The diagram illustrates the distribution of the known trans-Neptunian objects (up to 70 AU) in relation to the orbits of the planets together with Centaurs for reference. Resonant objects are plotted in red. Orbital resonances with Neptune are marked with vertical bars; 1:1 marks the position of Neptune’s orbit (and its Neptune Trojans), 2:3 marks the orbit of Pluto and plutinos, 1:2, 2:5 etc. a number of smaller families).
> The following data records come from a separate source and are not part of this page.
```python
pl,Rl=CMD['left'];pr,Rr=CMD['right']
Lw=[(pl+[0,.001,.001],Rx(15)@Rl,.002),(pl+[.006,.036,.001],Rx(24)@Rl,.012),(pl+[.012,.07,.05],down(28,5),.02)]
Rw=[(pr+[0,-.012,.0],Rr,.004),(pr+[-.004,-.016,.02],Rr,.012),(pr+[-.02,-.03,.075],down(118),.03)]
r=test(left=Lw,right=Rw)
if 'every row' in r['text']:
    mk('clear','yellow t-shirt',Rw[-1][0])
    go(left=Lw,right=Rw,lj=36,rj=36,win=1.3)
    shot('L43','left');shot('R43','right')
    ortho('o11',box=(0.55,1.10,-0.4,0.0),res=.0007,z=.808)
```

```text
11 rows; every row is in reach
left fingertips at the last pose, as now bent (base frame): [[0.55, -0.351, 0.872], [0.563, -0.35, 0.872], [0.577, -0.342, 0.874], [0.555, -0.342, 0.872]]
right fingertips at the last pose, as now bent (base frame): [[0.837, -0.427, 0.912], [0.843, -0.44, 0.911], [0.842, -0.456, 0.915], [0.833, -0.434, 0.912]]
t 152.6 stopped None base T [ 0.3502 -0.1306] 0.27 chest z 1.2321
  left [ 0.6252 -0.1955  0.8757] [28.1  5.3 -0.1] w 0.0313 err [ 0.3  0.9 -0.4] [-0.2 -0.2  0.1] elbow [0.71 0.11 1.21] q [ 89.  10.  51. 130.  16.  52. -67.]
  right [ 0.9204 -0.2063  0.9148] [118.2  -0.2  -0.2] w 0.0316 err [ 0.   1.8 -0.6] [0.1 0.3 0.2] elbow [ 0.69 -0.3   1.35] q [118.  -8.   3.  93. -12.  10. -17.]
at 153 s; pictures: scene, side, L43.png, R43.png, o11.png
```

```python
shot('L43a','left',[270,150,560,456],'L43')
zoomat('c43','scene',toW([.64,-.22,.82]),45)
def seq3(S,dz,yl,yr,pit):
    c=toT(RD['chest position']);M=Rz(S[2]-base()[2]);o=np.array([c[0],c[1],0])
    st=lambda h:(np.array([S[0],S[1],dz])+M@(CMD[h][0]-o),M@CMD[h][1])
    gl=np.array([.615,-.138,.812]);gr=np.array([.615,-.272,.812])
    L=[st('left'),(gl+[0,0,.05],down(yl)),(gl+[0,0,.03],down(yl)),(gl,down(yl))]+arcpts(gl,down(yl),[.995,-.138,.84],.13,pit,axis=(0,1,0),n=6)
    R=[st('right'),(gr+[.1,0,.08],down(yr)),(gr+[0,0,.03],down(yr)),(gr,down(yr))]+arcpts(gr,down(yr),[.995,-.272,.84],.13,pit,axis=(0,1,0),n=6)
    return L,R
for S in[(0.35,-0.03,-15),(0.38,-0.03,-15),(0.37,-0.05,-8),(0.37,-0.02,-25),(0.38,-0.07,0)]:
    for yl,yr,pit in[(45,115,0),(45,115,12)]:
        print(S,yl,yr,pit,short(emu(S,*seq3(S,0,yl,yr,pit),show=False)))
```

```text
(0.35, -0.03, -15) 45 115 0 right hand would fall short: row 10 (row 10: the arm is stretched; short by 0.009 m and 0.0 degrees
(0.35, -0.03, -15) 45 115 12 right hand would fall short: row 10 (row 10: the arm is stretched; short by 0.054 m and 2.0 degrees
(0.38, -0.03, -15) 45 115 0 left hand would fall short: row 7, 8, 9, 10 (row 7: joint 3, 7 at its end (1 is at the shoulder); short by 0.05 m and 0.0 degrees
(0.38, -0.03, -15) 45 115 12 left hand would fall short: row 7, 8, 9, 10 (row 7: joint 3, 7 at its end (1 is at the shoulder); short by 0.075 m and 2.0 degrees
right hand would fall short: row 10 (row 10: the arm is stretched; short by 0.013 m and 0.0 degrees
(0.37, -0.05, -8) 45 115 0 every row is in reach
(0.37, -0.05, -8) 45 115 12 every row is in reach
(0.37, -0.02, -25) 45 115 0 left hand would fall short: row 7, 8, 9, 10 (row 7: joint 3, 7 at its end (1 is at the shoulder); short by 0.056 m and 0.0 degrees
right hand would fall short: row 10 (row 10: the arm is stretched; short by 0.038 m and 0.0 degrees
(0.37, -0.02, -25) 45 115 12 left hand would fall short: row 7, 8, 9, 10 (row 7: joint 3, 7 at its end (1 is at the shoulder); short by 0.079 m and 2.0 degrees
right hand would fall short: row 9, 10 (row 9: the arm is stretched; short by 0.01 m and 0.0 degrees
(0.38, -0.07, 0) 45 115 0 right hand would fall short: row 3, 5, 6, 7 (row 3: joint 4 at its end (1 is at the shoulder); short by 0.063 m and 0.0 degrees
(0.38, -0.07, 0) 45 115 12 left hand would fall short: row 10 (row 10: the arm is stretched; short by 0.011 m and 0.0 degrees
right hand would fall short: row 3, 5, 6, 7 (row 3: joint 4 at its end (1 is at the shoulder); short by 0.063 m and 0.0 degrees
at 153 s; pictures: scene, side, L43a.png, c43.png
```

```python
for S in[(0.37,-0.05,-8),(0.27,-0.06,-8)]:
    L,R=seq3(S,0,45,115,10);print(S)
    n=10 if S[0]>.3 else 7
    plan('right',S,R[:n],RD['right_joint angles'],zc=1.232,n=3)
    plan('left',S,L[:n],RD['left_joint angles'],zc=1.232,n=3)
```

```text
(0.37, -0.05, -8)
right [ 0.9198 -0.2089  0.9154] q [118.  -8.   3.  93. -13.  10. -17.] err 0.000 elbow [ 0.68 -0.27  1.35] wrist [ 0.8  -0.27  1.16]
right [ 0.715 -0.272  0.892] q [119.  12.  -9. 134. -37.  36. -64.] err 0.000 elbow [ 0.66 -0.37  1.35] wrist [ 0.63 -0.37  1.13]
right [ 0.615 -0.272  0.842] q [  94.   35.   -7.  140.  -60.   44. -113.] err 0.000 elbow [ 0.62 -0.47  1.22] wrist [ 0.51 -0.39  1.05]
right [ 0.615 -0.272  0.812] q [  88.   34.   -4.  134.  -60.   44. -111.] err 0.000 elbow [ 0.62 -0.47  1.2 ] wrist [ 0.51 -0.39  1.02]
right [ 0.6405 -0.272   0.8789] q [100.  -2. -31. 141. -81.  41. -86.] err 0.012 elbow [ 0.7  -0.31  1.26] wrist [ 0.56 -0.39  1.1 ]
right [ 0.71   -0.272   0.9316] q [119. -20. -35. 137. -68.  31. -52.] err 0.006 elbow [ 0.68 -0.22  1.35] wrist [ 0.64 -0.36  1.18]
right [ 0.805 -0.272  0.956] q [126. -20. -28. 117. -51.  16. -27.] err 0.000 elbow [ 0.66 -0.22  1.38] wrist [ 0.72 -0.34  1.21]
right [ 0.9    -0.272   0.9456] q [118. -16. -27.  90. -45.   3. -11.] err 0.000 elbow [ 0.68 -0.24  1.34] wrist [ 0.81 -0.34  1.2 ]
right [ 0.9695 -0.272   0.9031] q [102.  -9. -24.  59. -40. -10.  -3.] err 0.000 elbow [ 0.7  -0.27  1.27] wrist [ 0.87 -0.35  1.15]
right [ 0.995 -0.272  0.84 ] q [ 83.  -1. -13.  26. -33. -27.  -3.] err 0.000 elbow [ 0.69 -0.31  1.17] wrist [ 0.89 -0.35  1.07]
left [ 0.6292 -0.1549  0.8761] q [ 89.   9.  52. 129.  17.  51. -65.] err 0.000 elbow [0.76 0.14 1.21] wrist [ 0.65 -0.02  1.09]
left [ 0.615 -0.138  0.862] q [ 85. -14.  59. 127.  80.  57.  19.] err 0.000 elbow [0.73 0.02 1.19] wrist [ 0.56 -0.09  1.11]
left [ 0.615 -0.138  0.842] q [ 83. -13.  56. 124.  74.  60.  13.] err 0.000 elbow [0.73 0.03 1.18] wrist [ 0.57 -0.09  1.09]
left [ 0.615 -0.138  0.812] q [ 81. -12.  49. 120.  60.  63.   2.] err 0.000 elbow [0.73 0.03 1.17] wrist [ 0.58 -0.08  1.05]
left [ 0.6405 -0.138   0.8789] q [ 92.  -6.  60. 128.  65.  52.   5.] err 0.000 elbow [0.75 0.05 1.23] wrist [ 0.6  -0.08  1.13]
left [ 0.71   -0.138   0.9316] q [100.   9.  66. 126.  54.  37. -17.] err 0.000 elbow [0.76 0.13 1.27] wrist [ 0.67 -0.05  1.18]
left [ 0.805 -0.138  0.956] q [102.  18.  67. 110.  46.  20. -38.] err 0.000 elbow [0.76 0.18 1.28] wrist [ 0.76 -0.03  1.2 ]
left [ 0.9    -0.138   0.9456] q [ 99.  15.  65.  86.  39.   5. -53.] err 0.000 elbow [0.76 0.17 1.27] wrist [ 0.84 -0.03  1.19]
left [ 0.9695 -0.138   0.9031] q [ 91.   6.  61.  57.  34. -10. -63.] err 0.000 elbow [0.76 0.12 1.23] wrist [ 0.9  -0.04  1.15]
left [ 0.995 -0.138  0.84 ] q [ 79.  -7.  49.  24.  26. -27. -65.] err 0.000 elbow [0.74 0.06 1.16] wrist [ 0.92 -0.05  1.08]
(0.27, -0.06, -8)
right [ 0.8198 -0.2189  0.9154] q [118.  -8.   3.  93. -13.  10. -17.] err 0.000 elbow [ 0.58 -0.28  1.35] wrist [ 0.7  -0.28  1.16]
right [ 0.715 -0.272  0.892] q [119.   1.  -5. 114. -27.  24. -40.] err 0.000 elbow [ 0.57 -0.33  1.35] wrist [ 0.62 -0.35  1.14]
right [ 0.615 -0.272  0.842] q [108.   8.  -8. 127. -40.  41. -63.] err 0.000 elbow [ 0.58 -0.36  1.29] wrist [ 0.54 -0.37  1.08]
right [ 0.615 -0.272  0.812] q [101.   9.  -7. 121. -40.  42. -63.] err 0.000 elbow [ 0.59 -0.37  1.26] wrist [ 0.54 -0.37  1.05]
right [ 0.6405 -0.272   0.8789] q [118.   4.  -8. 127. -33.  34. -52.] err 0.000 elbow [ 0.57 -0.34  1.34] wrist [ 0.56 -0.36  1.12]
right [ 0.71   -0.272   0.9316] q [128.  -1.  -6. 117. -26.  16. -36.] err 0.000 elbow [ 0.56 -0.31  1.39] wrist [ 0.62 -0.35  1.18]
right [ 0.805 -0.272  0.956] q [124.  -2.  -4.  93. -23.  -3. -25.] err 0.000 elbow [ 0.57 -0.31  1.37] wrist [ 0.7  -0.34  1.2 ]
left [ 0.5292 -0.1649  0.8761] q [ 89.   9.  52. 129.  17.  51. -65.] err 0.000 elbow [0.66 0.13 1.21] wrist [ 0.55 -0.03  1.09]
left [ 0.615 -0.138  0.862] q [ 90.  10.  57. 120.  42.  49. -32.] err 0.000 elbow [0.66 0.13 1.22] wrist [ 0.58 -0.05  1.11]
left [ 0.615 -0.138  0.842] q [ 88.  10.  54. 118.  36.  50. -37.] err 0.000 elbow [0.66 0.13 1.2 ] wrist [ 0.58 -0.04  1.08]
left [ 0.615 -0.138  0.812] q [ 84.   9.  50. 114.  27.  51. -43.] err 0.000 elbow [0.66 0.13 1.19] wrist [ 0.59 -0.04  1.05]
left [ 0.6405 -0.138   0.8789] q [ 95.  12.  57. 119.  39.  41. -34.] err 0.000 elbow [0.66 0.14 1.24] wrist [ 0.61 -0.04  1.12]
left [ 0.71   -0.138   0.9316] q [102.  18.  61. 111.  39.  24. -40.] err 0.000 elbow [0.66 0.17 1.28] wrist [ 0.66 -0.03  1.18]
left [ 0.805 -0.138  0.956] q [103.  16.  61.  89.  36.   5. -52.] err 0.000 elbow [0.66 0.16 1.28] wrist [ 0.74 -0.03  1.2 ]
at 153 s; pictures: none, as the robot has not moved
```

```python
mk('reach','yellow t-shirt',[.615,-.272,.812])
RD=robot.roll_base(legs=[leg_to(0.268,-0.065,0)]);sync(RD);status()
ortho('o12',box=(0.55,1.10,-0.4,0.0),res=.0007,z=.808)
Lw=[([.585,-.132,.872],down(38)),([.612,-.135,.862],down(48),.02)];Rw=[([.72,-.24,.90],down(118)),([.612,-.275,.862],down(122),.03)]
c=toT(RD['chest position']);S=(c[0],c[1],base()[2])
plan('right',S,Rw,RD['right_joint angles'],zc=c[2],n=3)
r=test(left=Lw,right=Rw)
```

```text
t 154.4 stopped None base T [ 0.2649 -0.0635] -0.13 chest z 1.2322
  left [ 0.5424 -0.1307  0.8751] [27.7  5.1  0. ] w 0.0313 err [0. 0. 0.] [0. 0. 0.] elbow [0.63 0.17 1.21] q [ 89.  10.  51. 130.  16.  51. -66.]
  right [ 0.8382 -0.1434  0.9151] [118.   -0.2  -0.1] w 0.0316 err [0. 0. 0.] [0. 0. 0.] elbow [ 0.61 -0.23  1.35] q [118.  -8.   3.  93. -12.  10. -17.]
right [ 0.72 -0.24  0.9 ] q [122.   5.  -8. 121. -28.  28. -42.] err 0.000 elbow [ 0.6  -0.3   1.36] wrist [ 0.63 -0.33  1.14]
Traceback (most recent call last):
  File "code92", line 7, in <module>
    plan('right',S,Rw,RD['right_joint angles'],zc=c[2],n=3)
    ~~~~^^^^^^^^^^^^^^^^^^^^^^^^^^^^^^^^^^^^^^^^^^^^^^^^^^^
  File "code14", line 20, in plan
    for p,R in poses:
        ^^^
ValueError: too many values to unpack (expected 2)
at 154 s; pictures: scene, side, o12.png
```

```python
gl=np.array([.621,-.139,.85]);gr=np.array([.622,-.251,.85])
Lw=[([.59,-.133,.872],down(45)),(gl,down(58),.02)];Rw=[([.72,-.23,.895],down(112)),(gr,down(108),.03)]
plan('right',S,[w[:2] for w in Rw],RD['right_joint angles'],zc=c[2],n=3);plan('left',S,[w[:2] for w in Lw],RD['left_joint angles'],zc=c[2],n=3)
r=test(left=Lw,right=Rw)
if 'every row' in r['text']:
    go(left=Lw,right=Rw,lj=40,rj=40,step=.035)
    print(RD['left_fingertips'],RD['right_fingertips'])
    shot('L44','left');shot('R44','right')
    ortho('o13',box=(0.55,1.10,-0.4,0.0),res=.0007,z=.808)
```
The designation 2:3 or 3:2 refer both to the same resonance for TNOs. There’s no confusion possible as TNO, by definition, have periods longer than Neptune. The usage depends on the author and the field of research. The statement Pluto is in 2:3 resonance to Neptune appears to better capture the meaning: Pluto completes 2 orbits for every 3 orbits of Neptune.

Origin

Detailed analytical and numerical studies[1] [2] of the Neptune’s resonances have shown that they are quite narrow i.e. the objects must have a relatively precise range of energy (i.e. semi-major axes). If the object semi-major axis is outside these narrow ranges, the orbit becomes chaotic (widely changing orbital elements). Curiously, substantial numbers of TNO being discovered appeared to be in 2:3 resonances , the proportion far from random distribution. It is now believed that the objects have been collected from wider distances by the sweeping resonances during the migration of Neptune. [3] Well before the discovery of the first TNO, it was suggested that interaction between giant planets and a massive disk of small particles would, via momentum transfer, make Jupiter migrate inwards and while Saturn, Uranus and especially Neptune would migrate outwards. During this relatively short period of time, Neptune’s resonances, would be sweeping the space, trapping objects on initially varying heliocentric orbits into resonance.[4]

More than 10% are classified or suspected plutinos

Known populations

2:3 resonance (Plutinos)

The 2:3 resonance is by far the dominant category among the resonant objects, with 92 confirmed and 104 possible member bodies.[5] The objects following orbits in this resonance are named plutinos, after Pluto which has the first known orbit of this type. Large, numbered plutinos include:[6]

1:2 resonance

This resonance is often considered as the outer "edge" of the Kuiper Belt and the objects in this resonance are sometimes referred to as twotinos. There are far fewer objects in this resonance than plutinos.(Total of 14 as of September 27, 2006)[7]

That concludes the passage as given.